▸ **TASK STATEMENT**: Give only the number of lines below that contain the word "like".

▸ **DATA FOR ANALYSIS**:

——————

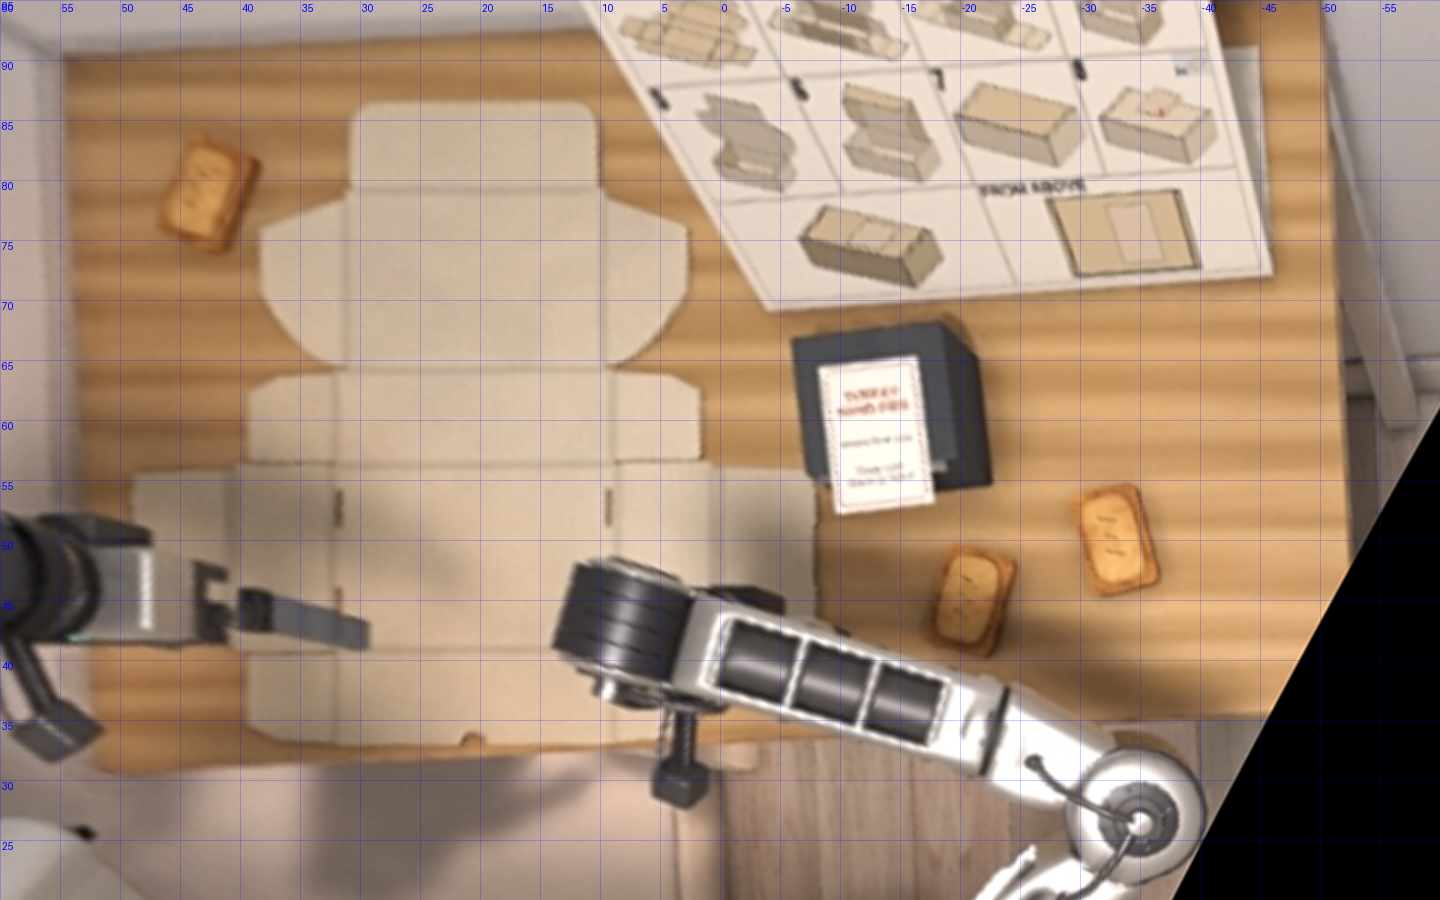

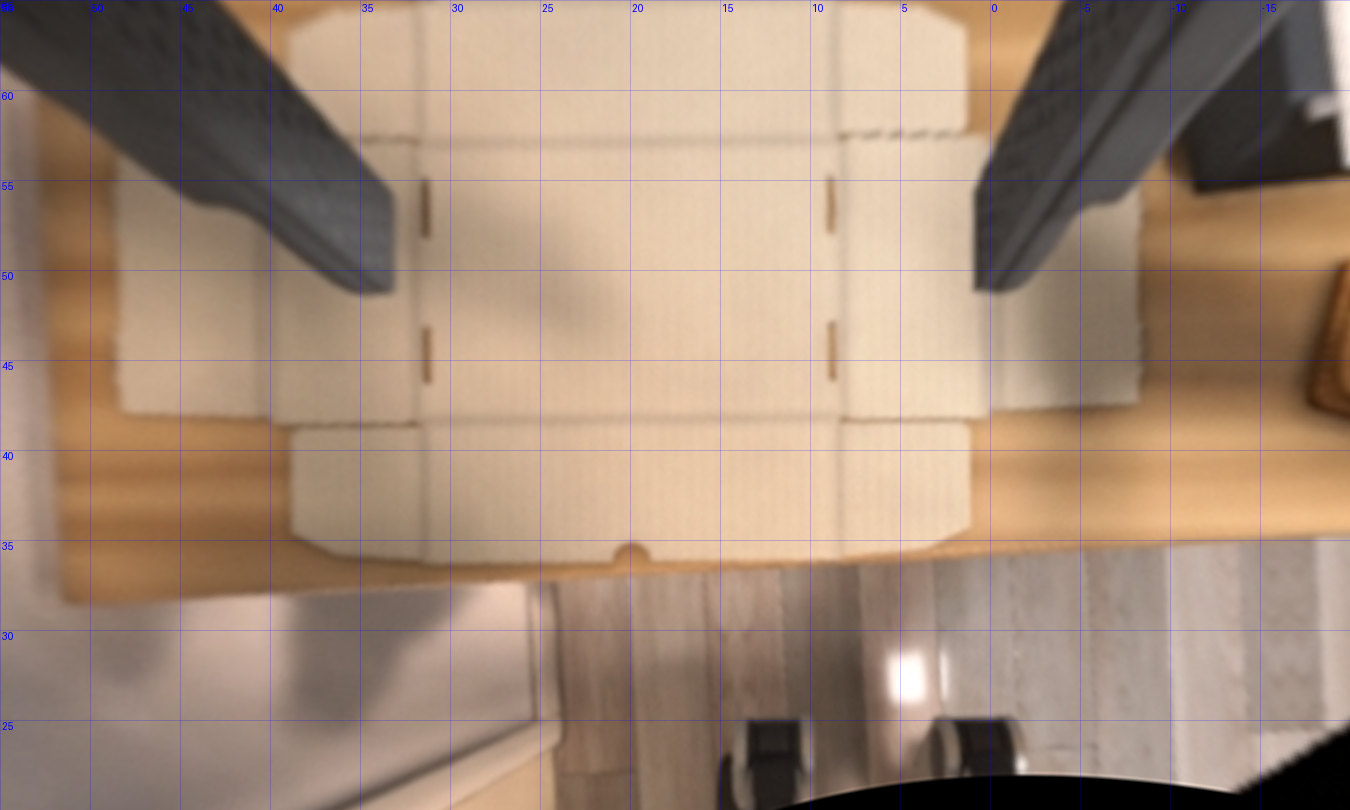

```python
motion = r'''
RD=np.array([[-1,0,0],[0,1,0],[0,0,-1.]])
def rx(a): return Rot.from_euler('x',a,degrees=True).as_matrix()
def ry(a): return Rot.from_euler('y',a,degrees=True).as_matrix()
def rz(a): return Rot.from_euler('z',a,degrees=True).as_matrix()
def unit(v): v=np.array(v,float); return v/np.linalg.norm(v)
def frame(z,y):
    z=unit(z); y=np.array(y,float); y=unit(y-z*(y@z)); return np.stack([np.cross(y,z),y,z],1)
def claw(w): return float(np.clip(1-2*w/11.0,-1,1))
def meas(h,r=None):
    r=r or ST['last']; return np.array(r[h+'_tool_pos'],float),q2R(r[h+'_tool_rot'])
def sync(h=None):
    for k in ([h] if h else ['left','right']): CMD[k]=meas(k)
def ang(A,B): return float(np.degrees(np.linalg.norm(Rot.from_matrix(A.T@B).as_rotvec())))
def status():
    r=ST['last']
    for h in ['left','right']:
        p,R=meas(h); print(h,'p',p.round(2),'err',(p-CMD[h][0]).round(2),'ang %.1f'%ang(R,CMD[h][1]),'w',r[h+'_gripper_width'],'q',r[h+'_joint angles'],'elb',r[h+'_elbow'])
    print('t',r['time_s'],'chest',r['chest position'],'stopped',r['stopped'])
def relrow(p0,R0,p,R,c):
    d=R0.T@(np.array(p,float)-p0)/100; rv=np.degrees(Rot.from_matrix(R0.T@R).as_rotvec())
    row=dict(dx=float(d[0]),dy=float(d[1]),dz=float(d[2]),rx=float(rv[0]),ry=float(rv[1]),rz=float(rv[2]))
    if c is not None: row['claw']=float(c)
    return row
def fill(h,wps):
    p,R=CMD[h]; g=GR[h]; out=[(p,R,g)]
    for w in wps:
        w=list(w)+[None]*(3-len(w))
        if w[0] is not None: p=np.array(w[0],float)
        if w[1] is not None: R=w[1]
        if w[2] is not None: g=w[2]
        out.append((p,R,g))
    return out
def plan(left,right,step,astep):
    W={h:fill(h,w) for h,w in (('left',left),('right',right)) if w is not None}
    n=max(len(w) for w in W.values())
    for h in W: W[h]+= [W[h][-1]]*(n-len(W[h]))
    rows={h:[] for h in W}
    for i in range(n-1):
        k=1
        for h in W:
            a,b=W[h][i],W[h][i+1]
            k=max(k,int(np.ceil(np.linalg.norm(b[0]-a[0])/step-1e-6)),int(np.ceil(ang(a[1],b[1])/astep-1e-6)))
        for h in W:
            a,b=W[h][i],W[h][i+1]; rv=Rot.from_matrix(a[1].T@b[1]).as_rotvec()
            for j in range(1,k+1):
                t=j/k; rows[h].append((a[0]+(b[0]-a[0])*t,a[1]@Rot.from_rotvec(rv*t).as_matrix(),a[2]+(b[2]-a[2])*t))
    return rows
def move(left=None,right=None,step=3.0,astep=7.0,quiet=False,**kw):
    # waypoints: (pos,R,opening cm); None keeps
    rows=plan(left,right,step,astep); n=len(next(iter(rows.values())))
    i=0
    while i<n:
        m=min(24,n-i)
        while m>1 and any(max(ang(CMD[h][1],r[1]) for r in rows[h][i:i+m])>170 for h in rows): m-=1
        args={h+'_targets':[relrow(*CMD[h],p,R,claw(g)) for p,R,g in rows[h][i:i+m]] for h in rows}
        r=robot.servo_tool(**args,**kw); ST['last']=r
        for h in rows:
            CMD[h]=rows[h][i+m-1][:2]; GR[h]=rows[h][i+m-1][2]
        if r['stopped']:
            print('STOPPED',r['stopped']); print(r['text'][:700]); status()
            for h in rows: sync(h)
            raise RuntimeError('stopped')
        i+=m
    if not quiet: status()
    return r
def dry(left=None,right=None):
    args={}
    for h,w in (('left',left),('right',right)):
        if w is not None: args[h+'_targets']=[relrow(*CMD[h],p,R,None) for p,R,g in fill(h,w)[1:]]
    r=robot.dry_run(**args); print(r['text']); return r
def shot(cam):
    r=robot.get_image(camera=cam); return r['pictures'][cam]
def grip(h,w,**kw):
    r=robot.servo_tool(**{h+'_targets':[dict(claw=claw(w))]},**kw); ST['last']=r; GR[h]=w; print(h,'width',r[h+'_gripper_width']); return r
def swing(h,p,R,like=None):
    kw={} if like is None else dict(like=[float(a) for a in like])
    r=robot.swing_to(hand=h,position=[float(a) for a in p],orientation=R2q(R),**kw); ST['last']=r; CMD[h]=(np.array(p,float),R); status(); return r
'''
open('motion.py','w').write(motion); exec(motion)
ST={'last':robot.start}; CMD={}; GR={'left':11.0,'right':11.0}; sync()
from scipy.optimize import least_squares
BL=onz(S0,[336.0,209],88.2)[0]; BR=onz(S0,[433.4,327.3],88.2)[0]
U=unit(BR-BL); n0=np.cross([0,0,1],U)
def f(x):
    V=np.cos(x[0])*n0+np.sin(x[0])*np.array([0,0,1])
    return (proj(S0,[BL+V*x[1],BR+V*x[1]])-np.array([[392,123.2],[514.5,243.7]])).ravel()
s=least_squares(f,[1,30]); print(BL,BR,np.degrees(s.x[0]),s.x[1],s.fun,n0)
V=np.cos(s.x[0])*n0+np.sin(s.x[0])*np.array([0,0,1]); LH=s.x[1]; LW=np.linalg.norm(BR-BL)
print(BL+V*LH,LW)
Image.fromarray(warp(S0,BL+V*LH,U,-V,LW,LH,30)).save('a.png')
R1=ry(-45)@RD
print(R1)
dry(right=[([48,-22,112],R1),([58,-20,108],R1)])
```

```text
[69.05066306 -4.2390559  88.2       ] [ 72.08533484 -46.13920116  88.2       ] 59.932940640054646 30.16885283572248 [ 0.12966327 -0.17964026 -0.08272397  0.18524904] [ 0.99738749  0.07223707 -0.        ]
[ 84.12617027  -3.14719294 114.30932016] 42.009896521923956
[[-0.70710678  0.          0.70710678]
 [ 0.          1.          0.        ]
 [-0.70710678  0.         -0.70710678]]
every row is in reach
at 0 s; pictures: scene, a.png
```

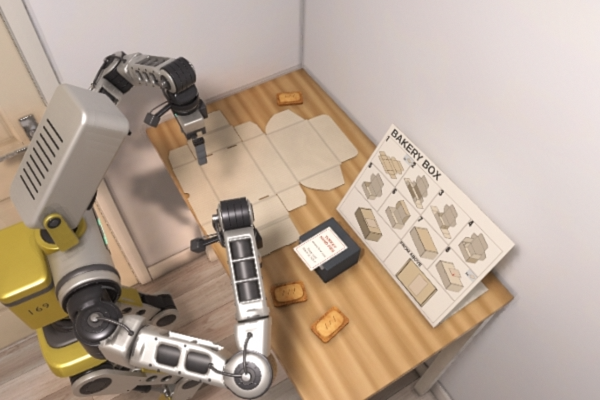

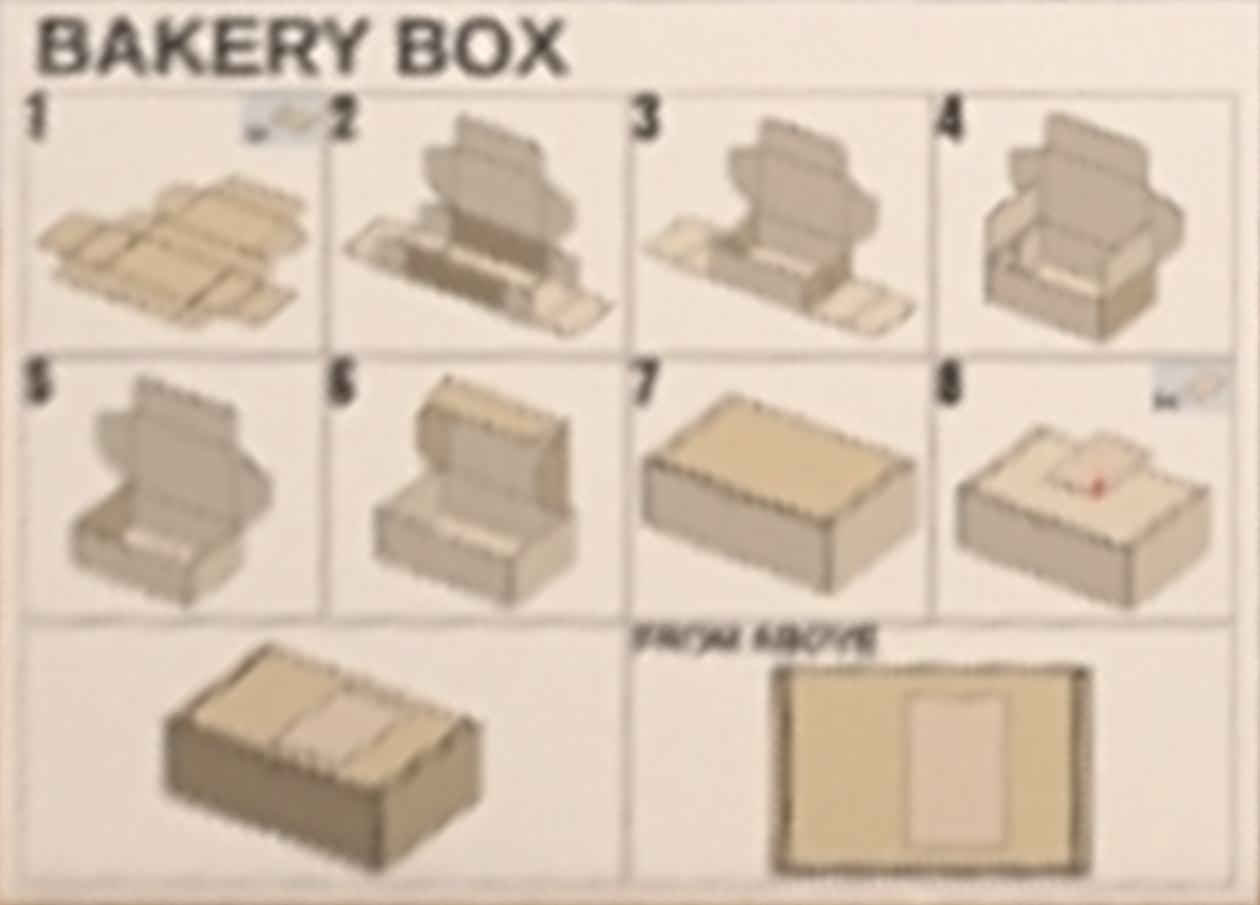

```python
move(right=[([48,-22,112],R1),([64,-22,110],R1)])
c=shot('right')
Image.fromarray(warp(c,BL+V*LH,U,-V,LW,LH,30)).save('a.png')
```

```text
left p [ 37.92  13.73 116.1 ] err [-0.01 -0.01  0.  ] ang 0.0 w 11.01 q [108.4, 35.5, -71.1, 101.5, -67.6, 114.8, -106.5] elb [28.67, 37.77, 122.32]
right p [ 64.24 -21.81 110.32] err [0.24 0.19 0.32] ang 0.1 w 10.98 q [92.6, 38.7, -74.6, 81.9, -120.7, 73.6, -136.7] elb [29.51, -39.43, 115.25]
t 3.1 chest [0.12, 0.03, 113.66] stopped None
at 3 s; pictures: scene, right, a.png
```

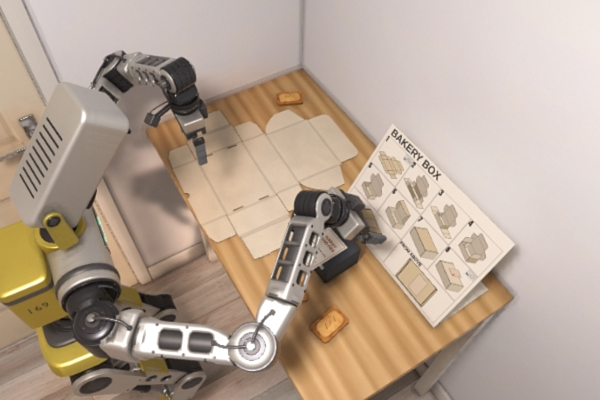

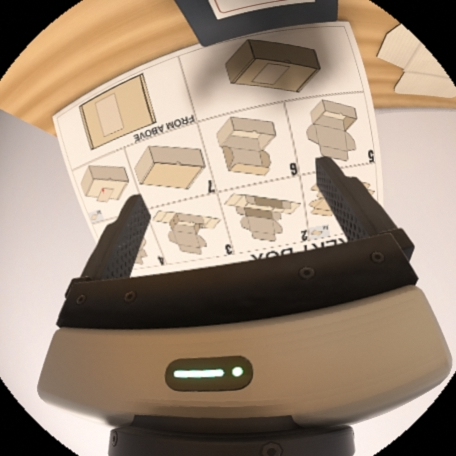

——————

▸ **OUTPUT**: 2